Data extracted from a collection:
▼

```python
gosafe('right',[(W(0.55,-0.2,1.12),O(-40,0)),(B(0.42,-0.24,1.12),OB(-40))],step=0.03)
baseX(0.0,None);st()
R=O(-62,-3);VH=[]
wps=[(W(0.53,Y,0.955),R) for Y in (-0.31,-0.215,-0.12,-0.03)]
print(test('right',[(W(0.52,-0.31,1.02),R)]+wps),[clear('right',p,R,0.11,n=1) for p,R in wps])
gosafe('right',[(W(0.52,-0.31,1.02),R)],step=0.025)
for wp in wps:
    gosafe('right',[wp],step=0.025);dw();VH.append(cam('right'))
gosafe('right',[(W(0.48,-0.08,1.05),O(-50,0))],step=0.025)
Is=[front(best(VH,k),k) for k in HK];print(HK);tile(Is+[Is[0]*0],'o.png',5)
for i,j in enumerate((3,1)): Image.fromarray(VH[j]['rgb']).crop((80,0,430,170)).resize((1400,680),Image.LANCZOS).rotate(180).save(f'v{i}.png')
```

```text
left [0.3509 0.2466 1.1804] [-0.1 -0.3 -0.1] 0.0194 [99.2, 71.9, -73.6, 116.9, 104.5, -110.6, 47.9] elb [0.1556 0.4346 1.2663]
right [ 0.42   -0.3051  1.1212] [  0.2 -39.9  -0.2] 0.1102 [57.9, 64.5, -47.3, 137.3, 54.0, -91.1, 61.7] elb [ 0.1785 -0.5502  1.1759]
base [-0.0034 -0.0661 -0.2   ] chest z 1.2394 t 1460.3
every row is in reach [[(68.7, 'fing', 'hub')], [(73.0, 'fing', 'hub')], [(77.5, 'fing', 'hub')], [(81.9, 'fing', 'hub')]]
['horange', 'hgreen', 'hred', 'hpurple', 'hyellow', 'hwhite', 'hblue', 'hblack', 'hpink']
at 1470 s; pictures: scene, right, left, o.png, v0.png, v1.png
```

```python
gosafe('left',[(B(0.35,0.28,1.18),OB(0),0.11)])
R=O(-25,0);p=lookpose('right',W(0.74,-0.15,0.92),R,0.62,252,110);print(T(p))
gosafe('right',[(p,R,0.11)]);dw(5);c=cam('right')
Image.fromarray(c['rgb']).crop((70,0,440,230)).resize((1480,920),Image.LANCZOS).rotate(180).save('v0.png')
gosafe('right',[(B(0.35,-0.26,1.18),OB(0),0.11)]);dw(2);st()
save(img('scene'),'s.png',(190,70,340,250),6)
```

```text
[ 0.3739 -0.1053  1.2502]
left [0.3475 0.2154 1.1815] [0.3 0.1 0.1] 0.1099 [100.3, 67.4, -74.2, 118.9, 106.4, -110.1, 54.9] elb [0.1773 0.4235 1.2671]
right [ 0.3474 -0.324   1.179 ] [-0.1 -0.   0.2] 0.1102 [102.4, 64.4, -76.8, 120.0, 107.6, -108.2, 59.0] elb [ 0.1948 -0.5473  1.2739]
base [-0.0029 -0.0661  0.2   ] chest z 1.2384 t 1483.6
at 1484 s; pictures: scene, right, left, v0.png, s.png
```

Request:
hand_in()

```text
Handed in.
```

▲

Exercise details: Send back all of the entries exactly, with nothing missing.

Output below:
```python
gosafe('right',[(W(0.55,-0.2,1.12),O(-40,0)),(B(0.42,-0.24,1.12),OB(-40))],step=0.03)
baseX(0.0,None);st()
R=O(-62,-3);VH=[]
wps=[(W(0.53,Y,0.955),R) for Y in (-0.31,-0.215,-0.12,-0.03)]
print(test('right',[(W(0.52,-0.31,1.02),R)]+wps),[clear('right',p,R,0.11,n=1) for p,R in wps])
gosafe('right',[(W(0.52,-0.31,1.02),R)],step=0.025)
for wp in wps:
    gosafe('right',[wp],step=0.025);dw();VH.append(cam('right'))
gosafe('right',[(W(0.48,-0.08,1.05),O(-50,0))],step=0.025)
Is=[front(best(VH,k),k) for k in HK];print(HK);tile(Is+[Is[0]*0],'o.png',5)
for i,j in enumerate((3,1)): Image.fromarray(VH[j]['rgb']).crop((80,0,430,170)).resize((1400,680),Image.LANCZOS).rotate(180).save(f'v{i}.png')
```

```text
left [0.3509 0.2466 1.1804] [-0.1 -0.3 -0.1] 0.0194 [99.2, 71.9, -73.6, 116.9, 104.5, -110.6, 47.9] elb [0.1556 0.4346 1.2663]
right [ 0.42   -0.3051  1.1212] [  0.2 -39.9  -0.2] 0.1102 [57.9, 64.5, -47.3, 137.3, 54.0, -91.1, 61.7] elb [ 0.1785 -0.5502  1.1759]
base [-0.0034 -0.0661 -0.2   ] chest z 1.2394 t 1460.3
every row is in reach [[(68.7, 'fing', 'hub')], [(73.0, 'fing', 'hub')], [(77.5, 'fing', 'hub')], [(81.9, 'fing', 'hub')]]
['horange', 'hgreen', 'hred', 'hpurple', 'hyellow', 'hwhite', 'hblue', 'hblack', 'hpink']
at 1470 s; pictures: scene, right, left, o.png, v0.png, v1.png
```

```python
gosafe('left',[(B(0.35,0.28,1.18),OB(0),0.11)])
R=O(-25,0);p=lookpose('right',W(0.74,-0.15,0.92),R,0.62,252,110);print(T(p))
gosafe('right',[(p,R,0.11)]);dw(5);c=cam('right')
Image.fromarray(c['rgb']).crop((70,0,440,230)).resize((1480,920),Image.LANCZOS).rotate(180).save('v0.png')
gosafe('right',[(B(0.35,-0.26,1.18),OB(0),0.11)]);dw(2);st()
save(img('scene'),'s.png',(190,70,340,250),6)
```

```text
[ 0.3739 -0.1053  1.2502]
left [0.3475 0.2154 1.1815] [0.3 0.1 0.1] 0.1099 [100.3, 67.4, -74.2, 118.9, 106.4, -110.1, 54.9] elb [0.1773 0.4235 1.2671]
right [ 0.3474 -0.324   1.179 ] [-0.1 -0.   0.2] 0.1102 [102.4, 64.4, -76.8, 120.0, 107.6, -108.2, 59.0] elb [ 0.1948 -0.5473  1.2739]
base [-0.0029 -0.0661  0.2   ] chest z 1.2384 t 1483.6
at 1484 s; pictures: scene, right, left, v0.png, s.png
```

Request:
hand_in()

```text
Handed in.
```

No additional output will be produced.